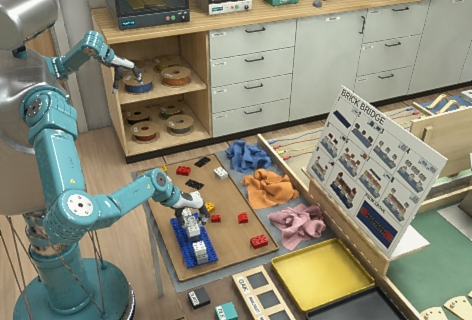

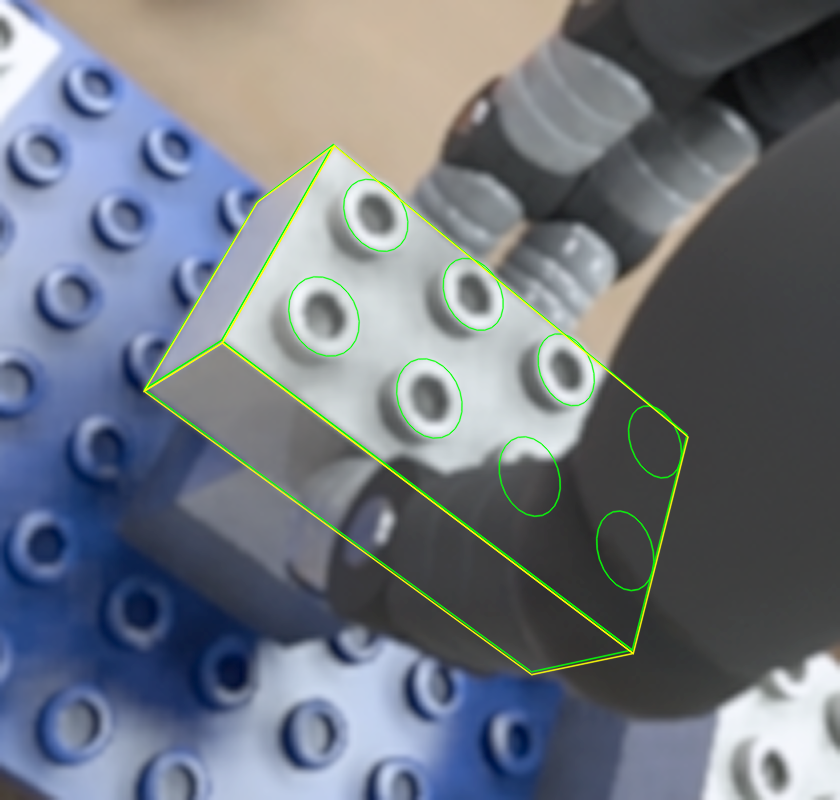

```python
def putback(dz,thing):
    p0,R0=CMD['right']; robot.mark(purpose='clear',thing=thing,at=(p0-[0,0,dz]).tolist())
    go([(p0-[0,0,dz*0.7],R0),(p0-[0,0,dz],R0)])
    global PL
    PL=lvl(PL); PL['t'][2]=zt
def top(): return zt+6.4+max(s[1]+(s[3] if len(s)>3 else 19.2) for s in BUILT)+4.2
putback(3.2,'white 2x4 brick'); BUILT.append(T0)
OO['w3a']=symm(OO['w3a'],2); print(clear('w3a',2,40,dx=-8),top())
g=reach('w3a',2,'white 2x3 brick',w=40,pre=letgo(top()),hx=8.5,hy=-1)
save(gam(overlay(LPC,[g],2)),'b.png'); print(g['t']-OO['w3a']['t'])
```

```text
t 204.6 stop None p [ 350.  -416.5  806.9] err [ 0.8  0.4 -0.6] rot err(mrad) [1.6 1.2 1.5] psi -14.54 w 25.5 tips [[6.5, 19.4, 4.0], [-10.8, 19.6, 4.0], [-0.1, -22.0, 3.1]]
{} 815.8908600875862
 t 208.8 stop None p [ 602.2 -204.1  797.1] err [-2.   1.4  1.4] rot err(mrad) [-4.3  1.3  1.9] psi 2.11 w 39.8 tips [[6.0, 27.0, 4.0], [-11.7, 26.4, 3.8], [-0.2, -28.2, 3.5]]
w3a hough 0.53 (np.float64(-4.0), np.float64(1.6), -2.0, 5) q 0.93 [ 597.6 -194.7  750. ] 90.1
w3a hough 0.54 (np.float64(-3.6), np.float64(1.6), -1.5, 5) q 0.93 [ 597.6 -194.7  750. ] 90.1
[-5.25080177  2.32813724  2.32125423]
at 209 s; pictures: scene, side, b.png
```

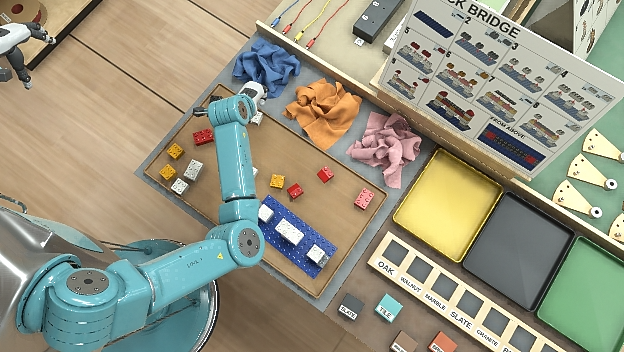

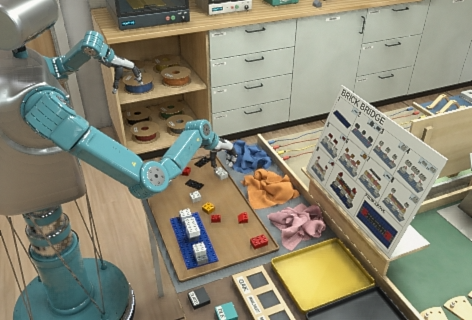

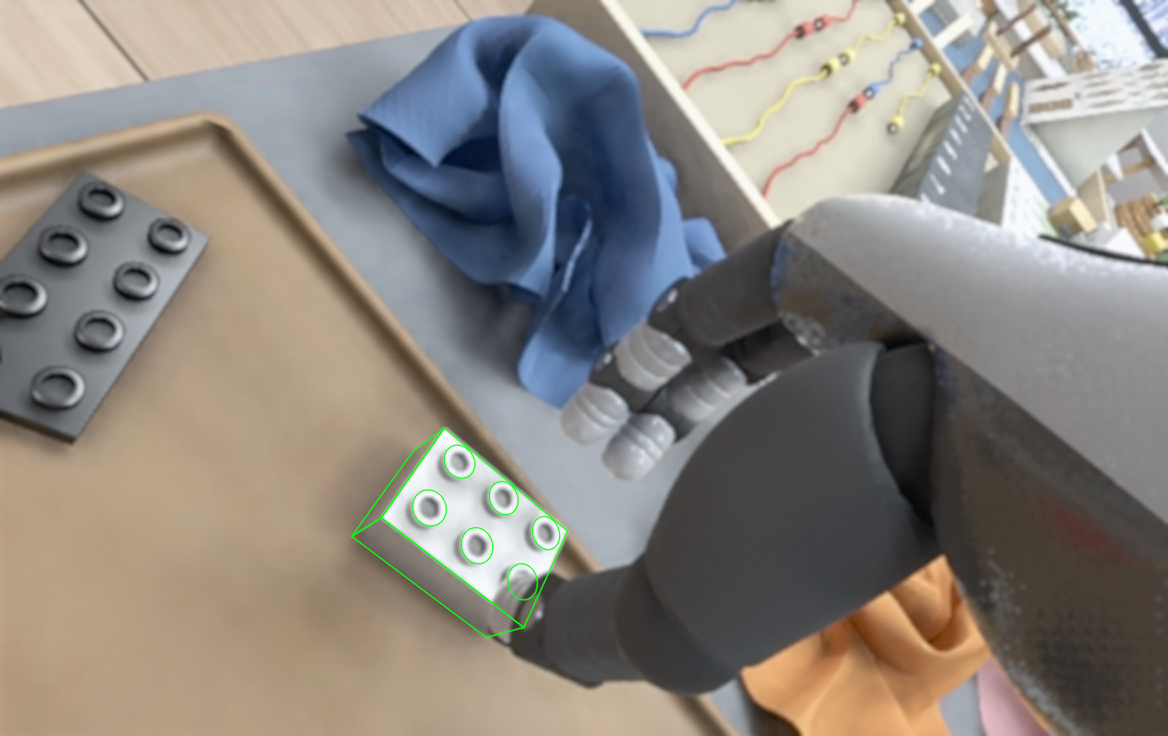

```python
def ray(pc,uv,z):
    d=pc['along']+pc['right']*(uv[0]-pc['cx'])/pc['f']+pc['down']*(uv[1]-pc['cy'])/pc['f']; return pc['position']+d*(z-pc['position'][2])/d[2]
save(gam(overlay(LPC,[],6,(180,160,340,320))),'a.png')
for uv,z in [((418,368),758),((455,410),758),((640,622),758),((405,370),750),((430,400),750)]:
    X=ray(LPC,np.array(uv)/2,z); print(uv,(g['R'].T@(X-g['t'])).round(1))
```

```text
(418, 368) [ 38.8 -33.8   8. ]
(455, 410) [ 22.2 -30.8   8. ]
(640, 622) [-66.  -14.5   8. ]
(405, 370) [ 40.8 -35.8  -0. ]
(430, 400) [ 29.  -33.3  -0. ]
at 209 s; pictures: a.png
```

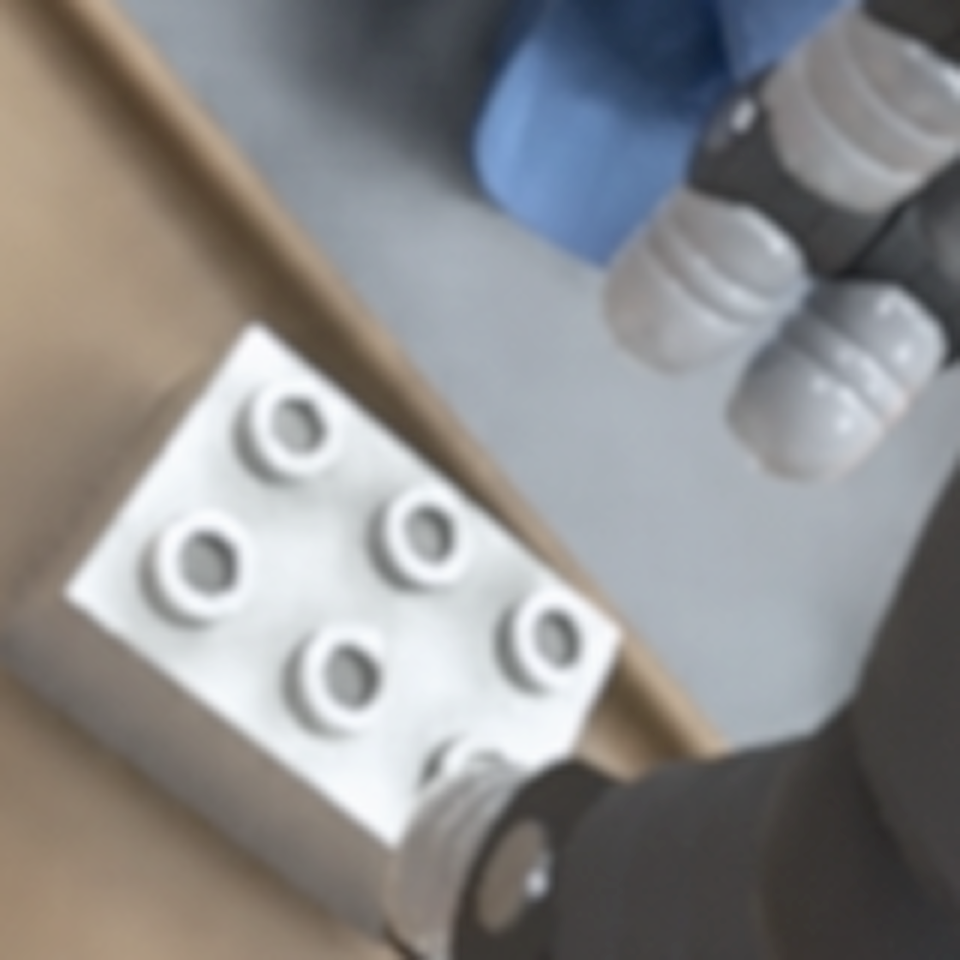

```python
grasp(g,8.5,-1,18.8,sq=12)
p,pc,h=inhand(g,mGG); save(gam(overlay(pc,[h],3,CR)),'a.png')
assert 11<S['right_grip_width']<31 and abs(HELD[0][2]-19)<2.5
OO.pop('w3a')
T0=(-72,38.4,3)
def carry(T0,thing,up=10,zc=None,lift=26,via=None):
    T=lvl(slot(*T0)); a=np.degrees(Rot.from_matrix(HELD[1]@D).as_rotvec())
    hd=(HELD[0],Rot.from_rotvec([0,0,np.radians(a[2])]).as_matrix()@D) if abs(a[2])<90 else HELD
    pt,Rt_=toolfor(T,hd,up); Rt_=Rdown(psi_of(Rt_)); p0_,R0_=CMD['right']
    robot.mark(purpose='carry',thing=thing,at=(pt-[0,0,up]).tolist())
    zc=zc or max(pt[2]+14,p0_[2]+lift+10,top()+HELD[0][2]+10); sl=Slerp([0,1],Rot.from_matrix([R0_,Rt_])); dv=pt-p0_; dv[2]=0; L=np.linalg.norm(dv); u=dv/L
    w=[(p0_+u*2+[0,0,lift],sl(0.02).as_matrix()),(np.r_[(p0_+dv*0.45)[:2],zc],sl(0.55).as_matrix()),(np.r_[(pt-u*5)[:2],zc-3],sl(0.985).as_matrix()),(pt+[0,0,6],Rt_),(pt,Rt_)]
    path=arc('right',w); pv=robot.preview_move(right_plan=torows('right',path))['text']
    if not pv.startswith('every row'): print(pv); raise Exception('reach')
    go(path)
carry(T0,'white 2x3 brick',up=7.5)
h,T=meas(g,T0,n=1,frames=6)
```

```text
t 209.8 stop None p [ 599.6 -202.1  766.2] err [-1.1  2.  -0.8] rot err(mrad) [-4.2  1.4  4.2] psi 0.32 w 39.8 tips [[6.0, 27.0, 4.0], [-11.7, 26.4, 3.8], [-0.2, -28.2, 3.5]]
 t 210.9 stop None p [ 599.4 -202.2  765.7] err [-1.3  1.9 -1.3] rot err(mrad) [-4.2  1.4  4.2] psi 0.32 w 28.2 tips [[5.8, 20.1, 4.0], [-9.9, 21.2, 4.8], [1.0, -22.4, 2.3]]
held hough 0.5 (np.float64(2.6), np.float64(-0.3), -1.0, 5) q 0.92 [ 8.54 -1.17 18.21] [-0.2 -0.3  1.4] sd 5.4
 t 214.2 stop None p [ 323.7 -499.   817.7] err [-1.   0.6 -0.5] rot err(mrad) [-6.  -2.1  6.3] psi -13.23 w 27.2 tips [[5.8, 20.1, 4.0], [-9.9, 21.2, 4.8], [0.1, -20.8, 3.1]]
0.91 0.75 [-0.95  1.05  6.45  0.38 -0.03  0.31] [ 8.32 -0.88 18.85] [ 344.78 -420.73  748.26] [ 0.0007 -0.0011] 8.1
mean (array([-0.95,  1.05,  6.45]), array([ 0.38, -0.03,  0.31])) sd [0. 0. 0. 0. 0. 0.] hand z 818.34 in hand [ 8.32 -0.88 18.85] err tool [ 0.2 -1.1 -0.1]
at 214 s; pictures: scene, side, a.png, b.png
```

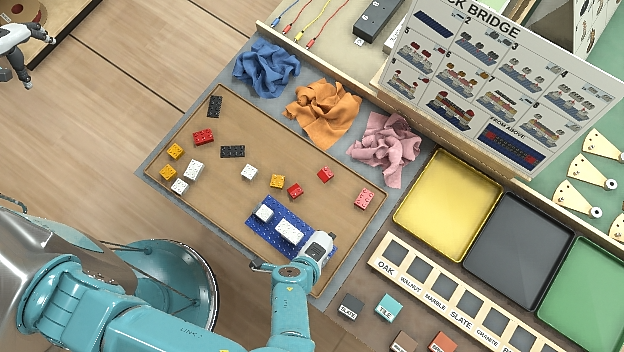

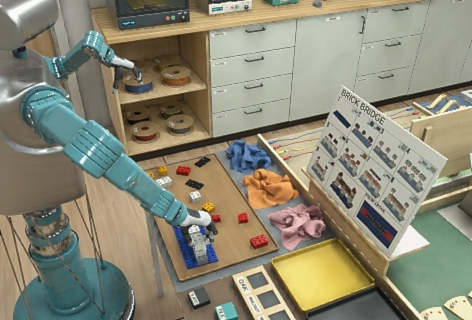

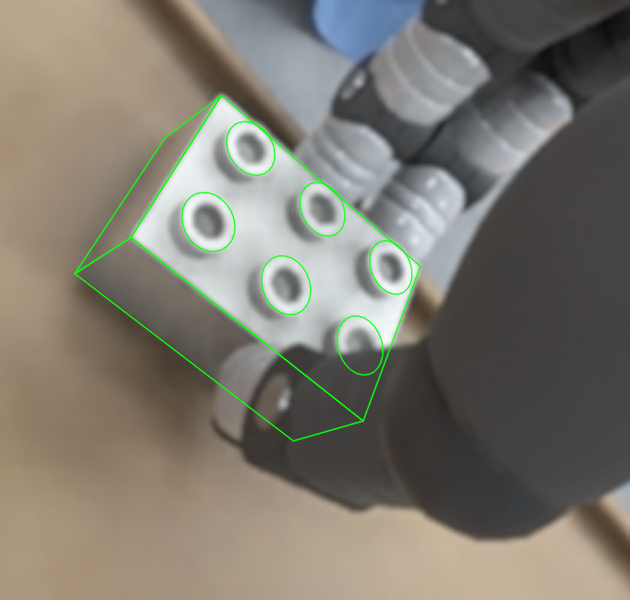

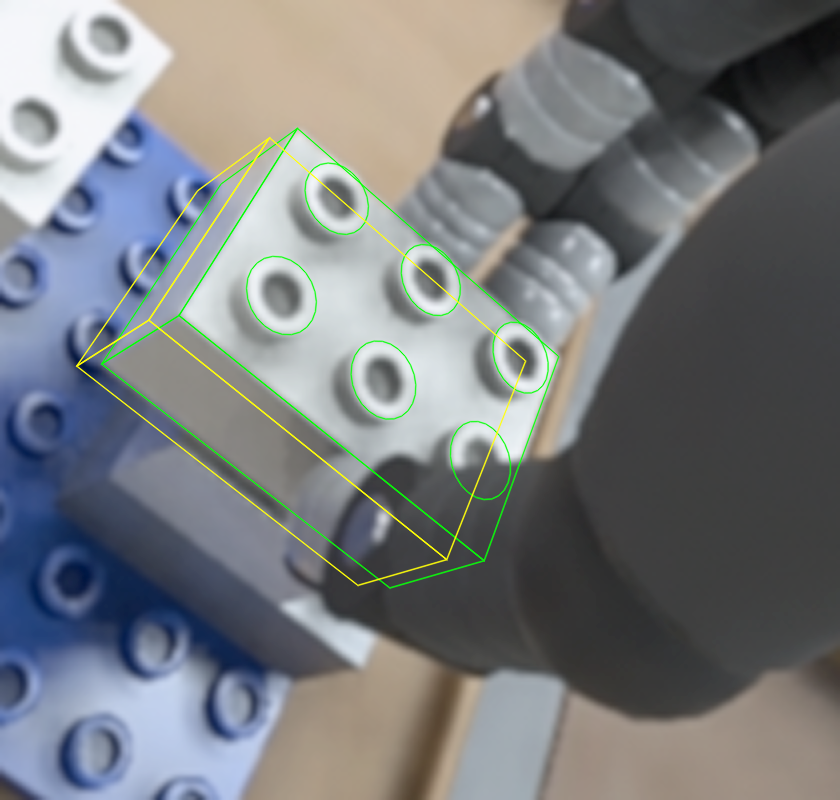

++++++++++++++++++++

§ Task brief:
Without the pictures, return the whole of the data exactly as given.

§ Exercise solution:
```python
def putback(dz,thing):
    p0,R0=CMD['right']; robot.mark(purpose='clear',thing=thing,at=(p0-[0,0,dz]).tolist())
    go([(p0-[0,0,dz*0.7],R0),(p0-[0,0,dz],R0)])
    global PL
    PL=lvl(PL); PL['t'][2]=zt
def top(): return zt+6.4+max(s[1]+(s[3] if len(s)>3 else 19.2) for s in BUILT)+4.2
putback(3.2,'white 2x4 brick'); BUILT.append(T0)
OO['w3a']=symm(OO['w3a'],2); print(clear('w3a',2,40,dx=-8),top())
g=reach('w3a',2,'white 2x3 brick',w=40,pre=letgo(top()),hx=8.5,hy=-1)
save(gam(overlay(LPC,[g],2)),'b.png'); print(g['t']-OO['w3a']['t'])
```

```text
t 204.6 stop None p [ 350.  -416.5  806.9] err [ 0.8  0.4 -0.6] rot err(mrad) [1.6 1.2 1.5] psi -14.54 w 25.5 tips [[6.5, 19.4, 4.0], [-10.8, 19.6, 4.0], [-0.1, -22.0, 3.1]]
{} 815.8908600875862
 t 208.8 stop None p [ 602.2 -204.1  797.1] err [-2.   1.4  1.4] rot err(mrad) [-4.3  1.3  1.9] psi 2.11 w 39.8 tips [[6.0, 27.0, 4.0], [-11.7, 26.4, 3.8], [-0.2, -28.2, 3.5]]
w3a hough 0.53 (np.float64(-4.0), np.float64(1.6), -2.0, 5) q 0.93 [ 597.6 -194.7  750. ] 90.1
w3a hough 0.54 (np.float64(-3.6), np.float64(1.6), -1.5, 5) q 0.93 [ 597.6 -194.7  750. ] 90.1
[-5.25080177  2.32813724  2.32125423]
at 209 s; pictures: scene, side, b.png
```




```python
def ray(pc,uv,z):
    d=pc['along']+pc['right']*(uv[0]-pc['cx'])/pc['f']+pc['down']*(uv[1]-pc['cy'])/pc['f']; return pc['position']+d*(z-pc['position'][2])/d[2]
save(gam(overlay(LPC,[],6,(180,160,340,320))),'a.png')
for uv,z in [((418,368),758),((455,410),758),((640,622),758),((405,370),750),((430,400),750)]:
    X=ray(LPC,np.array(uv)/2,z); print(uv,(g['R'].T@(X-g['t'])).round(1))
```

```text
(418, 368) [ 38.8 -33.8   8. ]
(455, 410) [ 22.2 -30.8   8. ]
(640, 622) [-66.  -14.5   8. ]
(405, 370) [ 40.8 -35.8  -0. ]
(430, 400) [ 29.  -33.3  -0. ]
at 209 s; pictures: a.png
```


```python
grasp(g,8.5,-1,18.8,sq=12)
p,pc,h=inhand(g,mGG); save(gam(overlay(pc,[h],3,CR)),'a.png')
assert 11<S['right_grip_width']<31 and abs(HELD[0][2]-19)<2.5
OO.pop('w3a')
T0=(-72,38.4,3)
def carry(T0,thing,up=10,zc=None,lift=26,via=None):
    T=lvl(slot(*T0)); a=np.degrees(Rot.from_matrix(HELD[1]@D).as_rotvec())
    hd=(HELD[0],Rot.from_rotvec([0,0,np.radians(a[2])]).as_matrix()@D) if abs(a[2])<90 else HELD
    pt,Rt_=toolfor(T,hd,up); Rt_=Rdown(psi_of(Rt_)); p0_,R0_=CMD['right']
    robot.mark(purpose='carry',thing=thing,at=(pt-[0,0,up]).tolist())
    zc=zc or max(pt[2]+14,p0_[2]+lift+10,top()+HELD[0][2]+10); sl=Slerp([0,1],Rot.from_matrix([R0_,Rt_])); dv=pt-p0_; dv[2]=0; L=np.linalg.norm(dv); u=dv/L
    w=[(p0_+u*2+[0,0,lift],sl(0.02).as_matrix()),(np.r_[(p0_+dv*0.45)[:2],zc],sl(0.55).as_matrix()),(np.r_[(pt-u*5)[:2],zc-3],sl(0.985).as_matrix()),(pt+[0,0,6],Rt_),(pt,Rt_)]
    path=arc('right',w); pv=robot.preview_move(right_plan=torows('right',path))['text']
    if not pv.startswith('every row'): print(pv); raise Exception('reach')
    go(path)
carry(T0,'white 2x3 brick',up=7.5)
h,T=meas(g,T0,n=1,frames=6)
```

```text
t 209.8 stop None p [ 599.6 -202.1  766.2] err [-1.1  2.  -0.8] rot err(mrad) [-4.2  1.4  4.2] psi 0.32 w 39.8 tips [[6.0, 27.0, 4.0], [-11.7, 26.4, 3.8], [-0.2, -28.2, 3.5]]
 t 210.9 stop None p [ 599.4 -202.2  765.7] err [-1.3  1.9 -1.3] rot err(mrad) [-4.2  1.4  4.2] psi 0.32 w 28.2 tips [[5.8, 20.1, 4.0], [-9.9, 21.2, 4.8], [1.0, -22.4, 2.3]]
held hough 0.5 (np.float64(2.6), np.float64(-0.3), -1.0, 5) q 0.92 [ 8.54 -1.17 18.21] [-0.2 -0.3  1.4] sd 5.4
 t 214.2 stop None p [ 323.7 -499.   817.7] err [-1.   0.6 -0.5] rot err(mrad) [-6.  -2.1  6.3] psi -13.23 w 27.2 tips [[5.8, 20.1, 4.0], [-9.9, 21.2, 4.8], [0.1, -20.8, 3.1]]
0.91 0.75 [-0.95  1.05  6.45  0.38 -0.03  0.31] [ 8.32 -0.88 18.85] [ 344.78 -420.73  748.26] [ 0.0007 -0.0011] 8.1
mean (array([-0.95,  1.05,  6.45]), array([ 0.38, -0.03,  0.31])) sd [0. 0. 0. 0. 0. 0.] hand z 818.34 in hand [ 8.32 -0.88 18.85] err tool [ 0.2 -1.1 -0.1]
at 214 s; pictures: scene, side, a.png, b.png
```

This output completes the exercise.